II. 20. Schwangerschaftswoche (+/- 2 Wochen)

Dies ist eine äußerst wichtige Ultraschalluntersuchung, die eine detaillierte Beurteilung der fetalen Entwicklung und Anatomie ermöglicht. Es umfasst:

  1. Bestimmung der Anzahl der Föten, ihrer Position und der Herzfunktion

  2. Fetale Biometrie: BPD, HC, AC, FL + mögliches ungefähres fetales Gewicht (OMP)
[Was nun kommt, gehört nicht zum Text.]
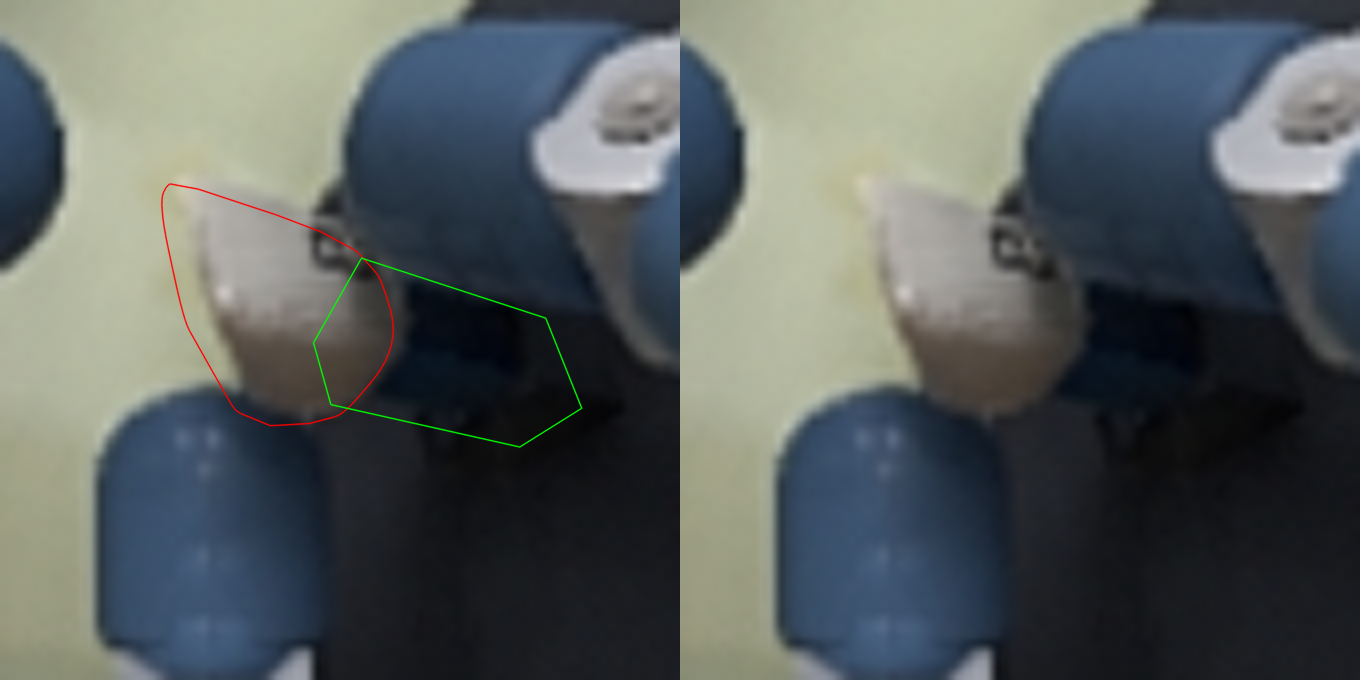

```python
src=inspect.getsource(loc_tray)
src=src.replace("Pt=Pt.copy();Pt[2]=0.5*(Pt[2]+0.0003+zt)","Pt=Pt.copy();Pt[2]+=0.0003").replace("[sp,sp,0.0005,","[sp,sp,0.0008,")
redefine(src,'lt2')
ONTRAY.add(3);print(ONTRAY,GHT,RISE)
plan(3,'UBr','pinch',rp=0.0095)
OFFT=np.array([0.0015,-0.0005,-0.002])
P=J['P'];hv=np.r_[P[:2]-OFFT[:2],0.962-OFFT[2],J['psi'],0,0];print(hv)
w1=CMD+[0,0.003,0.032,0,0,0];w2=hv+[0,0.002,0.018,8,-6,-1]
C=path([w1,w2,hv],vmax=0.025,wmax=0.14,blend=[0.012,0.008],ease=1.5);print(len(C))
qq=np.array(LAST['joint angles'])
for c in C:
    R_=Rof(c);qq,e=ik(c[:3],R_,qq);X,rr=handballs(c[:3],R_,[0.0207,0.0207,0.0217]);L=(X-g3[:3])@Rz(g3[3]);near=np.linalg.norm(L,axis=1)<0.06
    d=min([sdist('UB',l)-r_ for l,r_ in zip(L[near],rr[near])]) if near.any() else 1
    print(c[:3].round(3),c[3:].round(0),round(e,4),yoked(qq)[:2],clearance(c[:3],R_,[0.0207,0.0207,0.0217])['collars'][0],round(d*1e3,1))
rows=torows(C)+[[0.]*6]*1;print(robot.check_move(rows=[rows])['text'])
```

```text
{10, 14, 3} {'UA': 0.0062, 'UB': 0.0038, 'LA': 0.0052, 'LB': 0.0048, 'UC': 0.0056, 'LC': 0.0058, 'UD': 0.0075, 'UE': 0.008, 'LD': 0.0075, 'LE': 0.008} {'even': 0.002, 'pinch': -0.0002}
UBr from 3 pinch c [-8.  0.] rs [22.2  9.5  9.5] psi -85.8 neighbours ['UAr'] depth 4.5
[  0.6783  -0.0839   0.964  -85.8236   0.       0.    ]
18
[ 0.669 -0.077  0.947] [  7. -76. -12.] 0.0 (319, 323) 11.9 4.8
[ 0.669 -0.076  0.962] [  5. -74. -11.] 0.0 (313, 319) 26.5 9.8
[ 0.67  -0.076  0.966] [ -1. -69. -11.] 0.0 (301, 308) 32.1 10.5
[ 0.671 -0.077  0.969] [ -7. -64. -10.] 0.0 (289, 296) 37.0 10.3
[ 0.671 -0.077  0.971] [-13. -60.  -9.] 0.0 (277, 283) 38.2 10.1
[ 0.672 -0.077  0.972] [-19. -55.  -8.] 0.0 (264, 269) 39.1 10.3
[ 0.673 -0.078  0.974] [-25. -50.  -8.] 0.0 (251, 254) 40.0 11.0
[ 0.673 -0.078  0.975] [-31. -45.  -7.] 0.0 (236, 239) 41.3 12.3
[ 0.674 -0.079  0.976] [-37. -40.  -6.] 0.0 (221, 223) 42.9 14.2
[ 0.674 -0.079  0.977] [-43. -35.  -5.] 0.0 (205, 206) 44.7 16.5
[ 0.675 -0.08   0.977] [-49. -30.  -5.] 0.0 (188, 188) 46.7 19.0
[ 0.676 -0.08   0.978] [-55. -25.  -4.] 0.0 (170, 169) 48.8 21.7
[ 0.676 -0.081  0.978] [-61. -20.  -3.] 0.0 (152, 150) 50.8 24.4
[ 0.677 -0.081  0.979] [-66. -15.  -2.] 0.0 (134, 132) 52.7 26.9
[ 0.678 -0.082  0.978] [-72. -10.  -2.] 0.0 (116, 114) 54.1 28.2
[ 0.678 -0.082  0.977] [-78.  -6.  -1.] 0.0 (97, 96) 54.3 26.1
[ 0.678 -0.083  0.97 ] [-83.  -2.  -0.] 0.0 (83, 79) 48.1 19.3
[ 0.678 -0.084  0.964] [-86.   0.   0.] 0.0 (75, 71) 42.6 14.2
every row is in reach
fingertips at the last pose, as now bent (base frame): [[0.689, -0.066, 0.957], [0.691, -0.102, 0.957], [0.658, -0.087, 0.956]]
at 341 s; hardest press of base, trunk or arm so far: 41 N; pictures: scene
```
  3. Beurteilung der fetalen Struktur:


    • Schädel - Kontinuität, Form

    • Großhirn - Ventrikel, Plexus choroideus, hintere Schädelgrube, Kleinhirn

    • Gesicht - Profil, Augenhöhlen, Nasenknochen, mögliche Beurteilung von Gaumen und Oberlippe

    • Wirbelsäule - Kontinuität, Symmetrie

    • Brustkorb, Herz - Größe, Lage, normales Bild der vier Höhlen, Bauchhöhle

    • Kontinuität der Bauchdecke, Magen (Lage, Größe, Form), Echogenität des Darms

    • Harnblase

    • Nieren - Beschreibung etwaiger Anomalien (Breite des pyelonephralen Systems)

    • Extremitäten - Beurteilung des Vorhandenseins von Oberschenkel, Arm, Unterarm, Unterschenkel, Hand und Fuß, Gliedmaßenbeweglichkeit

  4. Beurteilung der Plazenta:
    • Lage

    • Struktur - Reifegrad nach Grannum (Beschreibung möglicher Strukturanomalien, extraduraler Hämatome)

  5. Auswertung der Nabelschnur:
    • Anzahl der Gefäße

    • Beschreibung der möglichen Unregelmäßigkeiten

  6. Beurteilung des Fruchtwasservolumens

  7. In klinisch begründeten Fällen: Beurteilung der Zervix - transvaginale Sondenuntersuchung.


Wenn eine angeborene Fehlbildung des Fötus diagnostiziert wird, überweisen wir den Patienten zu einer Konsultation mit einem Kinderarzt oder Neonatologen, um die Prognose zu bestimmen und das weitere Management nach der Entbindung festzulegen.

III. 30. Schwangerschaftswoche (+/- 2 Wochen)

Der Zweck der Ultraschalluntersuchung im dritten Trimester der Schwangerschaft ist es, die Gewichtszunahme und Entwicklung des Babys, seine Anatomie für spät auftretende Defekte, die periphere Zirkulation für die Kapazität der Plazenta, die Menge an Fruchtwasser sowie die Lage und Reife der Plazenta zu beurteilen. Zu den späten kongenitalen Anomalien gehören u. a. Mikrozephalie, Kleinhirnfehlbildungen, Duodenal- und andere Darmverschlüsse, einige Harnwegsdefekte, einige Gliedmaßenfehler und dynamische Herzfehler. Eine Ultraschalluntersuchung im letzten Trimester kann diese erkennen.